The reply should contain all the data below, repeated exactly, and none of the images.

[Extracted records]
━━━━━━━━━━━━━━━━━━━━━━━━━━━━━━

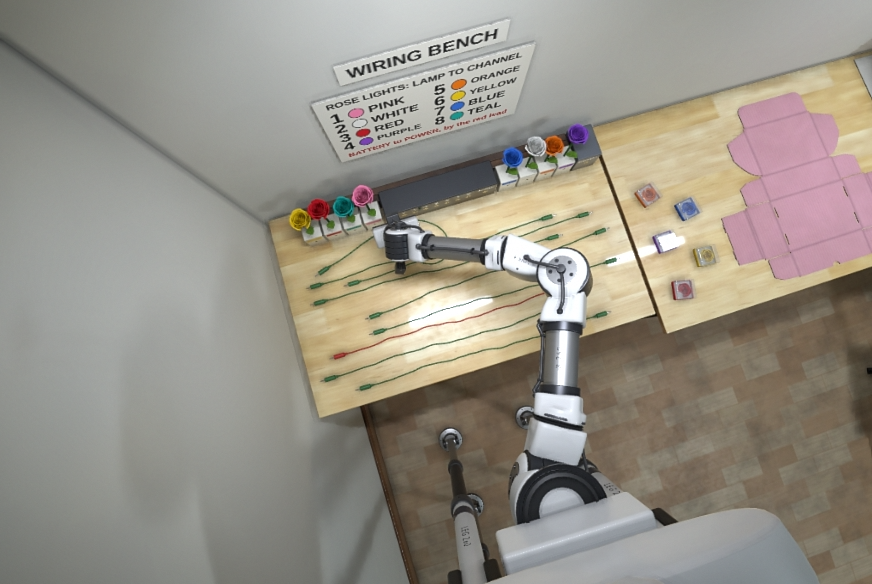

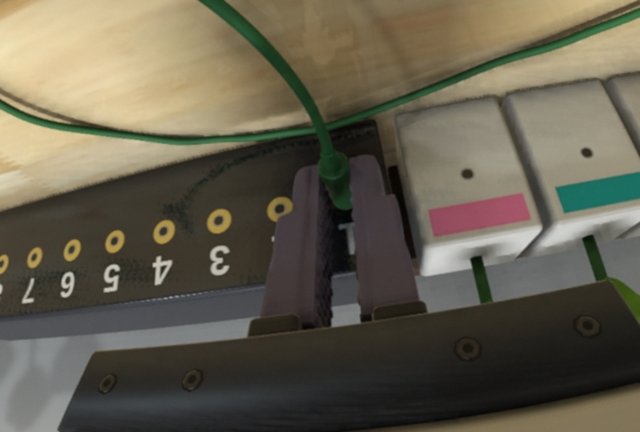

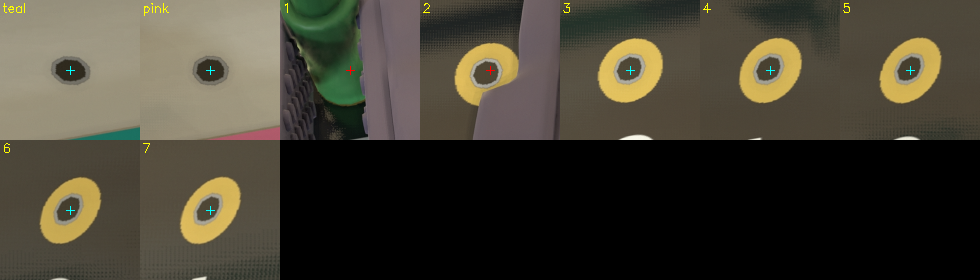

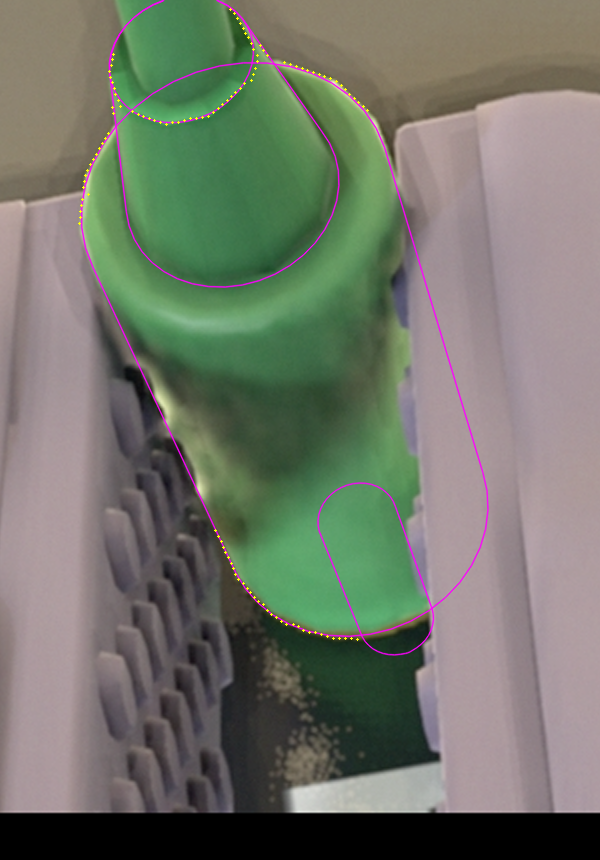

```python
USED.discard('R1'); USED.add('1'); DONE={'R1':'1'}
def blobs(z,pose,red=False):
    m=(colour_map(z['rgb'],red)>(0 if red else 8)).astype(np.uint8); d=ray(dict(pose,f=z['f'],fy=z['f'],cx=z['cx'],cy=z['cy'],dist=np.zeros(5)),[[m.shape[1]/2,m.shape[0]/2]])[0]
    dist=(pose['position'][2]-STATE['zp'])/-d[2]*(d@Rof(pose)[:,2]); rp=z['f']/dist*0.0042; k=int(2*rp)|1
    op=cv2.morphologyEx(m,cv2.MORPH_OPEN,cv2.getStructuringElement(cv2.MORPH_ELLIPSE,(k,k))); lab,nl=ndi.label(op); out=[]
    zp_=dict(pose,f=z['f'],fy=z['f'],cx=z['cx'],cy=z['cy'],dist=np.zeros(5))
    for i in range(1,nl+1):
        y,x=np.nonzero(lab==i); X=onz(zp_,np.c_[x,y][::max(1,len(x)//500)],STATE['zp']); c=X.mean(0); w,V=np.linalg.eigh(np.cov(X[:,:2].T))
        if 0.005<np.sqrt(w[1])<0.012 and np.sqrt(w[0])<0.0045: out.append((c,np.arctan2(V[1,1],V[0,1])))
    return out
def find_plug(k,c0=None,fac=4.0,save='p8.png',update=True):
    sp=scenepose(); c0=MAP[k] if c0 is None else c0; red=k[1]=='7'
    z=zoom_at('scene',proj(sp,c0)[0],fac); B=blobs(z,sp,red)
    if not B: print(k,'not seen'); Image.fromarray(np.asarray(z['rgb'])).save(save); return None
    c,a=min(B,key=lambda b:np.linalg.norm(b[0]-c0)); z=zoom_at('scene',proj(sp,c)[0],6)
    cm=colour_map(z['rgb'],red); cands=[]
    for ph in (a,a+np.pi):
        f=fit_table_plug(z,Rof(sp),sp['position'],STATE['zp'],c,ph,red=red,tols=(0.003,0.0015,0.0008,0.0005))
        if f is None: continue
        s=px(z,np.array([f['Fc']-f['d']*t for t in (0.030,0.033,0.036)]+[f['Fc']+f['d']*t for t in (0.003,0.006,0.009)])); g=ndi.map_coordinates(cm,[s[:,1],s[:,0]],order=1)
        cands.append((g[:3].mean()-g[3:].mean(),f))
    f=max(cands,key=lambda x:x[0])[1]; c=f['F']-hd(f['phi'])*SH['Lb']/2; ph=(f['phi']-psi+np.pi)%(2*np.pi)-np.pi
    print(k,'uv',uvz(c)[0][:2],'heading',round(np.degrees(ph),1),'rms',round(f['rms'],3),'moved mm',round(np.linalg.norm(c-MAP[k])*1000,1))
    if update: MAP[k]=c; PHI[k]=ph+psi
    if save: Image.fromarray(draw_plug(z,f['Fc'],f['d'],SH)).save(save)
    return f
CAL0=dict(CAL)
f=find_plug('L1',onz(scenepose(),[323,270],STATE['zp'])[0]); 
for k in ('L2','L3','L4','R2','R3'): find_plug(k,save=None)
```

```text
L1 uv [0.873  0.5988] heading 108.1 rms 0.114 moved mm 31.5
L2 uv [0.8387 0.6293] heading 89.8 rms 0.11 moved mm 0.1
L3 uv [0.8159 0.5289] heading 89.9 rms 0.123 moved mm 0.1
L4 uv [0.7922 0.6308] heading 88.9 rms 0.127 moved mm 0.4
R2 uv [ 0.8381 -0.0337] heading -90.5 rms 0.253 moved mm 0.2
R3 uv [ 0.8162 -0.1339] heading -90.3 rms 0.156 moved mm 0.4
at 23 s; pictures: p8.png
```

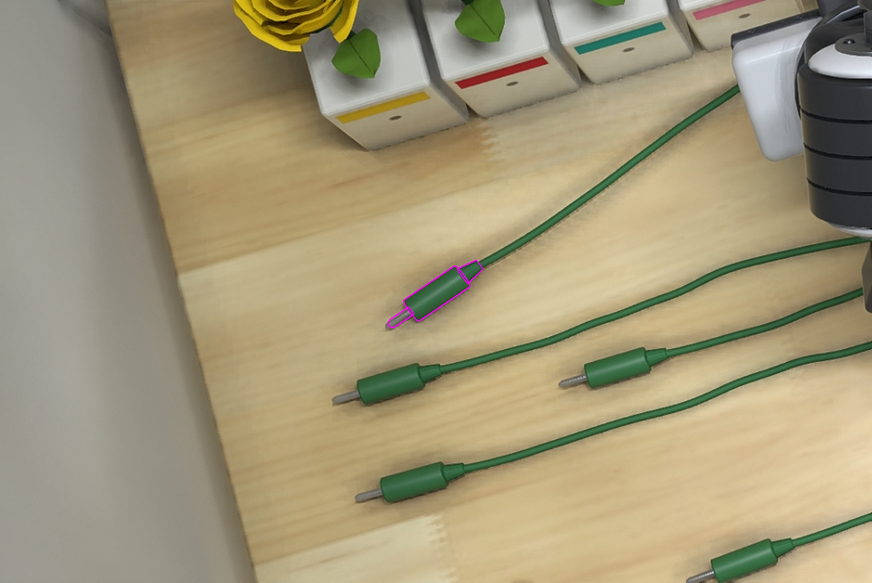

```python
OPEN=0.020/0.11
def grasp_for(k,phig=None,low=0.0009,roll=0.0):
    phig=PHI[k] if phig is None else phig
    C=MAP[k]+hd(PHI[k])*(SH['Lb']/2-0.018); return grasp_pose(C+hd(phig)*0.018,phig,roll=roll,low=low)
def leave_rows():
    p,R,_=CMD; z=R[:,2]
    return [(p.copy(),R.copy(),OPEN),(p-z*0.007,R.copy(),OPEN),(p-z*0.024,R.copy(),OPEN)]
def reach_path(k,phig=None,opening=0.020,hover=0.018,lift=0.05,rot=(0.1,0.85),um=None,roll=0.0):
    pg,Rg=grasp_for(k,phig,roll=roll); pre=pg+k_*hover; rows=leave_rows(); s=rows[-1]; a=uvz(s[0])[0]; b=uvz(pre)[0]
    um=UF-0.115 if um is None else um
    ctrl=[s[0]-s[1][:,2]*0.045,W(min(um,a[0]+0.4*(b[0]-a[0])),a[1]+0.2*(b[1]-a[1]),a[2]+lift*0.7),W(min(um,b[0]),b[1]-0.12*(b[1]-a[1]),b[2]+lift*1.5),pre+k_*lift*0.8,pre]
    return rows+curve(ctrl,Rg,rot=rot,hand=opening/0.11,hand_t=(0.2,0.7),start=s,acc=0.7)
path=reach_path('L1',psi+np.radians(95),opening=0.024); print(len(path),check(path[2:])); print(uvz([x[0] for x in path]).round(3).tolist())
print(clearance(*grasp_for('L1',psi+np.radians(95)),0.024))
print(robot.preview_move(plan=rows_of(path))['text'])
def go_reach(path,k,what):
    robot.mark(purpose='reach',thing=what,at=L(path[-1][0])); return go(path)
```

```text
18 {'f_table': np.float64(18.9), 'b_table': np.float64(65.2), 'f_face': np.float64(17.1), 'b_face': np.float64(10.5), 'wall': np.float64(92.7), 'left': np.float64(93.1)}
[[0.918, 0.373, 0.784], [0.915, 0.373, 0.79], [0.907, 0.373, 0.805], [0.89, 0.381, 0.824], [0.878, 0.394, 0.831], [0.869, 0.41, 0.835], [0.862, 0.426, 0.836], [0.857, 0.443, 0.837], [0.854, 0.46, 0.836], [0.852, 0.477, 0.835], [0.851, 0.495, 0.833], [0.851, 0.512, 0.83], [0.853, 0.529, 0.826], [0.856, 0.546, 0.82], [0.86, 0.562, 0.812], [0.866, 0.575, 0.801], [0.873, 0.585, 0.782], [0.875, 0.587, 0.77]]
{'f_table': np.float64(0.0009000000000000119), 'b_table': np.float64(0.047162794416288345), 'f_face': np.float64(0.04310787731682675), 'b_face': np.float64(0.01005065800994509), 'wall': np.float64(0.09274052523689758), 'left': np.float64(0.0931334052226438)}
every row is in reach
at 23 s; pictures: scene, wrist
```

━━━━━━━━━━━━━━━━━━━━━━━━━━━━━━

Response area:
```python
USED.discard('R1'); USED.add('1'); DONE={'R1':'1'}
def blobs(z,pose,red=False):
    m=(colour_map(z['rgb'],red)>(0 if red else 8)).astype(np.uint8); d=ray(dict(pose,f=z['f'],fy=z['f'],cx=z['cx'],cy=z['cy'],dist=np.zeros(5)),[[m.shape[1]/2,m.shape[0]/2]])[0]
    dist=(pose['position'][2]-STATE['zp'])/-d[2]*(d@Rof(pose)[:,2]); rp=z['f']/dist*0.0042; k=int(2*rp)|1
    op=cv2.morphologyEx(m,cv2.MORPH_OPEN,cv2.getStructuringElement(cv2.MORPH_ELLIPSE,(k,k))); lab,nl=ndi.label(op); out=[]
    zp_=dict(pose,f=z['f'],fy=z['f'],cx=z['cx'],cy=z['cy'],dist=np.zeros(5))
    for i in range(1,nl+1):
        y,x=np.nonzero(lab==i); X=onz(zp_,np.c_[x,y][::max(1,len(x)//500)],STATE['zp']); c=X.mean(0); w,V=np.linalg.eigh(np.cov(X[:,:2].T))
        if 0.005<np.sqrt(w[1])<0.012 and np.sqrt(w[0])<0.0045: out.append((c,np.arctan2(V[1,1],V[0,1])))
    return out
def find_plug(k,c0=None,fac=4.0,save='p8.png',update=True):
    sp=scenepose(); c0=MAP[k] if c0 is None else c0; red=k[1]=='7'
    z=zoom_at('scene',proj(sp,c0)[0],fac); B=blobs(z,sp,red)
    if not B: print(k,'not seen'); Image.fromarray(np.asarray(z['rgb'])).save(save); return None
    c,a=min(B,key=lambda b:np.linalg.norm(b[0]-c0)); z=zoom_at('scene',proj(sp,c)[0],6)
    cm=colour_map(z['rgb'],red); cands=[]
    for ph in (a,a+np.pi):
        f=fit_table_plug(z,Rof(sp),sp['position'],STATE['zp'],c,ph,red=red,tols=(0.003,0.0015,0.0008,0.0005))
        if f is None: continue
        s=px(z,np.array([f['Fc']-f['d']*t for t in (0.030,0.033,0.036)]+[f['Fc']+f['d']*t for t in (0.003,0.006,0.009)])); g=ndi.map_coordinates(cm,[s[:,1],s[:,0]],order=1)
        cands.append((g[:3].mean()-g[3:].mean(),f))
    f=max(cands,key=lambda x:x[0])[1]; c=f['F']-hd(f['phi'])*SH['Lb']/2; ph=(f['phi']-psi+np.pi)%(2*np.pi)-np.pi
    print(k,'uv',uvz(c)[0][:2],'heading',round(np.degrees(ph),1),'rms',round(f['rms'],3),'moved mm',round(np.linalg.norm(c-MAP[k])*1000,1))
    if update: MAP[k]=c; PHI[k]=ph+psi
    if save: Image.fromarray(draw_plug(z,f['Fc'],f['d'],SH)).save(save)
    return f
CAL0=dict(CAL)
f=find_plug('L1',onz(scenepose(),[323,270],STATE['zp'])[0]); 
for k in ('L2','L3','L4','R2','R3'): find_plug(k,save=None)
```

```text
L1 uv [0.873  0.5988] heading 108.1 rms 0.114 moved mm 31.5
L2 uv [0.8387 0.6293] heading 89.8 rms 0.11 moved mm 0.1
L3 uv [0.8159 0.5289] heading 89.9 rms 0.123 moved mm 0.1
L4 uv [0.7922 0.6308] heading 88.9 rms 0.127 moved mm 0.4
R2 uv [ 0.8381 -0.0337] heading -90.5 rms 0.253 moved mm 0.2
R3 uv [ 0.8162 -0.1339] heading -90.3 rms 0.156 moved mm 0.4
at 23 s; pictures: p8.png
```


```python
OPEN=0.020/0.11
def grasp_for(k,phig=None,low=0.0009,roll=0.0):
    phig=PHI[k] if phig is None else phig
    C=MAP[k]+hd(PHI[k])*(SH['Lb']/2-0.018); return grasp_pose(C+hd(phig)*0.018,phig,roll=roll,low=low)
def leave_rows():
    p,R,_=CMD; z=R[:,2]
    return [(p.copy(),R.copy(),OPEN),(p-z*0.007,R.copy(),OPEN),(p-z*0.024,R.copy(),OPEN)]
def reach_path(k,phig=None,opening=0.020,hover=0.018,lift=0.05,rot=(0.1,0.85),um=None,roll=0.0):
    pg,Rg=grasp_for(k,phig,roll=roll); pre=pg+k_*hover; rows=leave_rows(); s=rows[-1]; a=uvz(s[0])[0]; b=uvz(pre)[0]
    um=UF-0.115 if um is None else um
    ctrl=[s[0]-s[1][:,2]*0.045,W(min(um,a[0]+0.4*(b[0]-a[0])),a[1]+0.2*(b[1]-a[1]),a[2]+lift*0.7),W(min(um,b[0]),b[1]-0.12*(b[1]-a[1]),b[2]+lift*1.5),pre+k_*lift*0.8,pre]
    return rows+curve(ctrl,Rg,rot=rot,hand=opening/0.11,hand_t=(0.2,0.7),start=s,acc=0.7)
path=reach_path('L1',psi+np.radians(95),opening=0.024); print(len(path),check(path[2:])); print(uvz([x[0] for x in path]).round(3).tolist())
print(clearance(*grasp_for('L1',psi+np.radians(95)),0.024))
print(robot.preview_move(plan=rows_of(path))['text'])
def go_reach(path,k,what):
    robot.mark(purpose='reach',thing=what,at=L(path[-1][0])); return go(path)
```

```text
18 {'f_table': np.float64(18.9), 'b_table': np.float64(65.2), 'f_face': np.float64(17.1), 'b_face': np.float64(10.5), 'wall': np.float64(92.7), 'left': np.float64(93.1)}
[[0.918, 0.373, 0.784], [0.915, 0.373, 0.79], [0.907, 0.373, 0.805], [0.89, 0.381, 0.824], [0.878, 0.394, 0.831], [0.869, 0.41, 0.835], [0.862, 0.426, 0.836], [0.857, 0.443, 0.837], [0.854, 0.46, 0.836], [0.852, 0.477, 0.835], [0.851, 0.495, 0.833], [0.851, 0.512, 0.83], [0.853, 0.529, 0.826], [0.856, 0.546, 0.82], [0.86, 0.562, 0.812], [0.866, 0.575, 0.801], [0.873, 0.585, 0.782], [0.875, 0.587, 0.77]]
{'f_table': np.float64(0.0009000000000000119), 'b_table': np.float64(0.047162794416288345), 'f_face': np.float64(0.04310787731682675), 'b_face': np.float64(0.01005065800994509), 'wall': np.float64(0.09274052523689758), 'left': np.float64(0.0931334052226438)}
every row is in reach
at 23 s; pictures: scene, wrist
```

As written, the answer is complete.